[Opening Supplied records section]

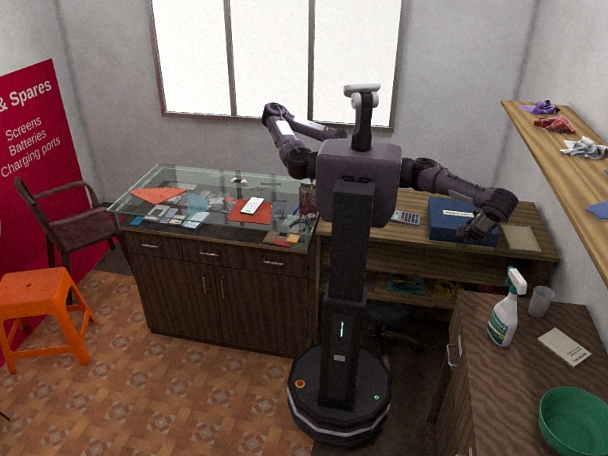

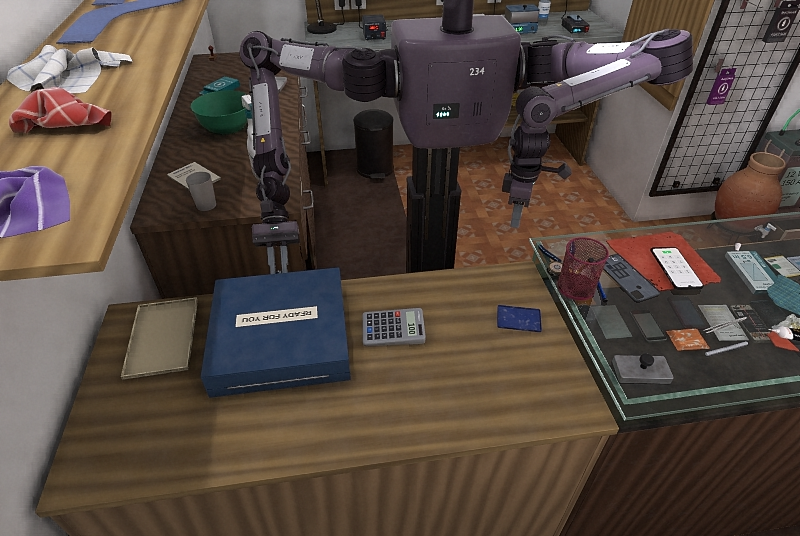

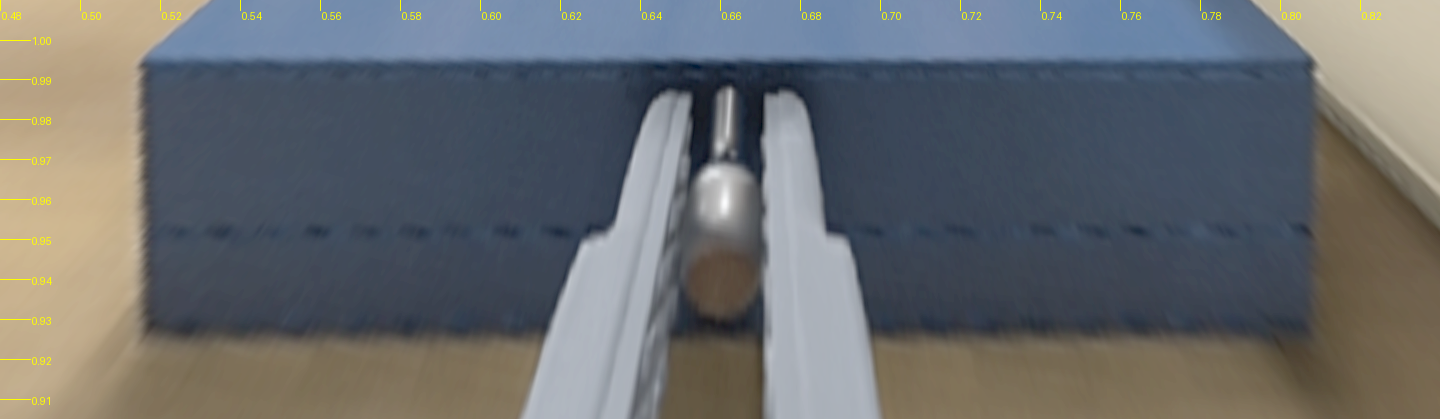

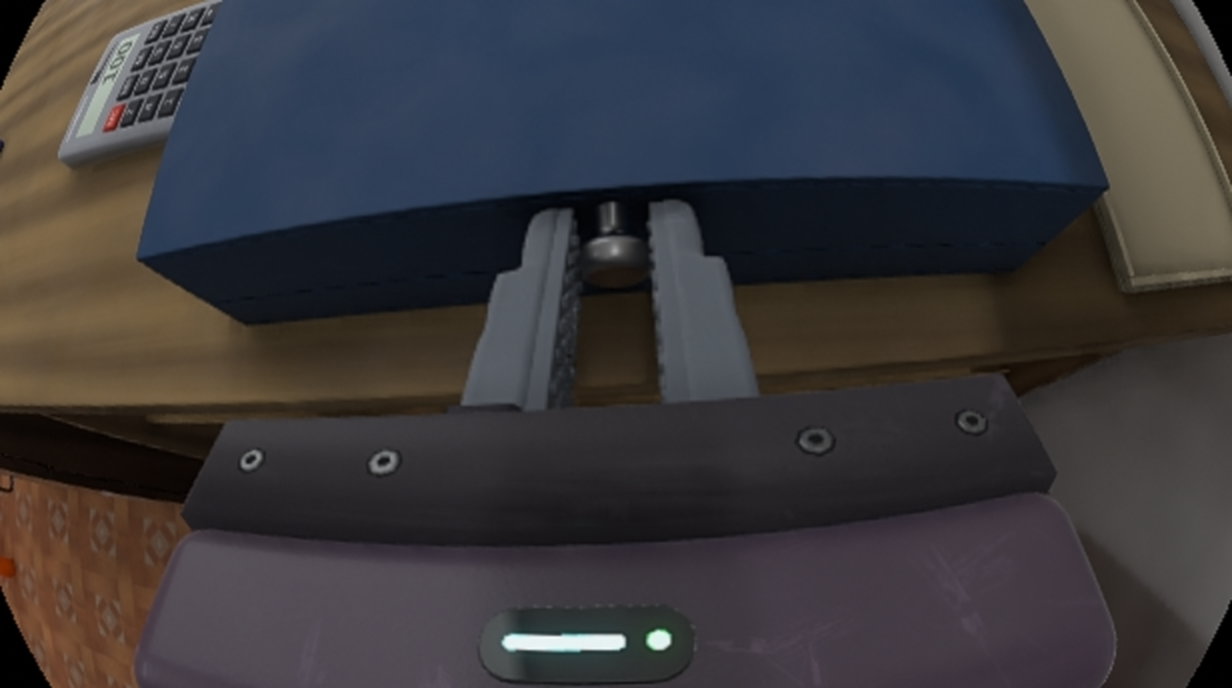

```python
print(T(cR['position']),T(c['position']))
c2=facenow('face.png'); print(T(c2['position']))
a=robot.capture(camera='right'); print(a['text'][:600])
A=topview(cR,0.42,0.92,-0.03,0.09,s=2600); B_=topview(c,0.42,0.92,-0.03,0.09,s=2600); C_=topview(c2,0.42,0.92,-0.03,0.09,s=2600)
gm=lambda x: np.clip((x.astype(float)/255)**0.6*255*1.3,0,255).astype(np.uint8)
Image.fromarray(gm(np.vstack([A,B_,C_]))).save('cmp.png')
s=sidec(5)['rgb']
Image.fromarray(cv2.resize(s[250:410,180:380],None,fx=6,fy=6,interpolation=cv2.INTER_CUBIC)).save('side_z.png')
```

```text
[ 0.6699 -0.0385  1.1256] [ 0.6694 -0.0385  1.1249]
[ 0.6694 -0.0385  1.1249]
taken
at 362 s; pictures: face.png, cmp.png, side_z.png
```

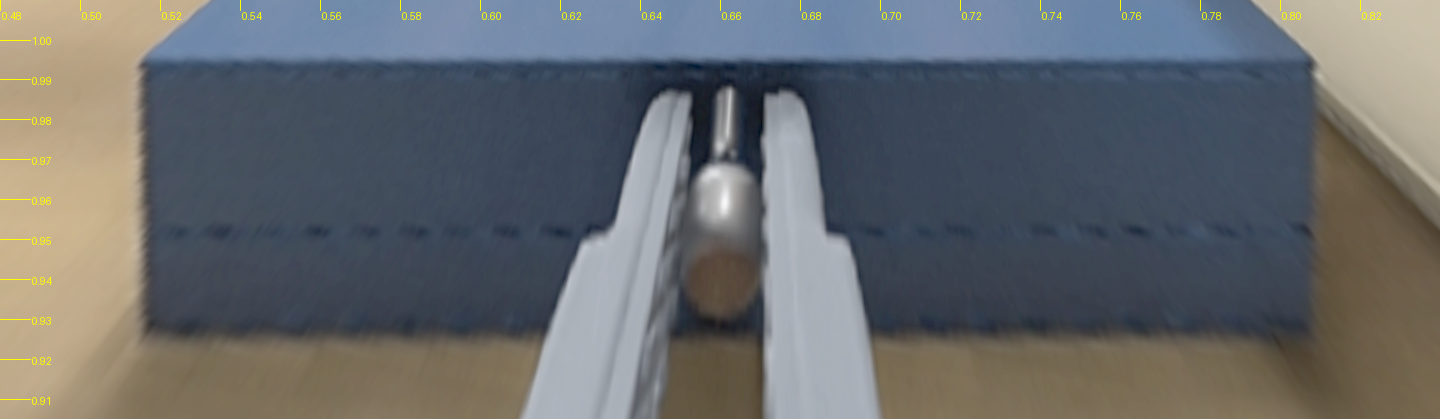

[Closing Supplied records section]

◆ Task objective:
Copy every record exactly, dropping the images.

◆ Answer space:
```python
print(T(cR['position']),T(c['position']))
c2=facenow('face.png'); print(T(c2['position']))
a=robot.capture(camera='right'); print(a['text'][:600])
A=topview(cR,0.42,0.92,-0.03,0.09,s=2600); B_=topview(c,0.42,0.92,-0.03,0.09,s=2600); C_=topview(c2,0.42,0.92,-0.03,0.09,s=2600)
gm=lambda x: np.clip((x.astype(float)/255)**0.6*255*1.3,0,255).astype(np.uint8)
Image.fromarray(gm(np.vstack([A,B_,C_]))).save('cmp.png')
s=sidec(5)['rgb']
Image.fromarray(cv2.resize(s[250:410,180:380],None,fx=6,fy=6,interpolation=cv2.INTER_CUBIC)).save('side_z.png')
```

```text
[ 0.6699 -0.0385  1.1256] [ 0.6694 -0.0385  1.1249]
[ 0.6694 -0.0385  1.1249]
taken
at 362 s; pictures: face.png, cmp.png, side_z.png
```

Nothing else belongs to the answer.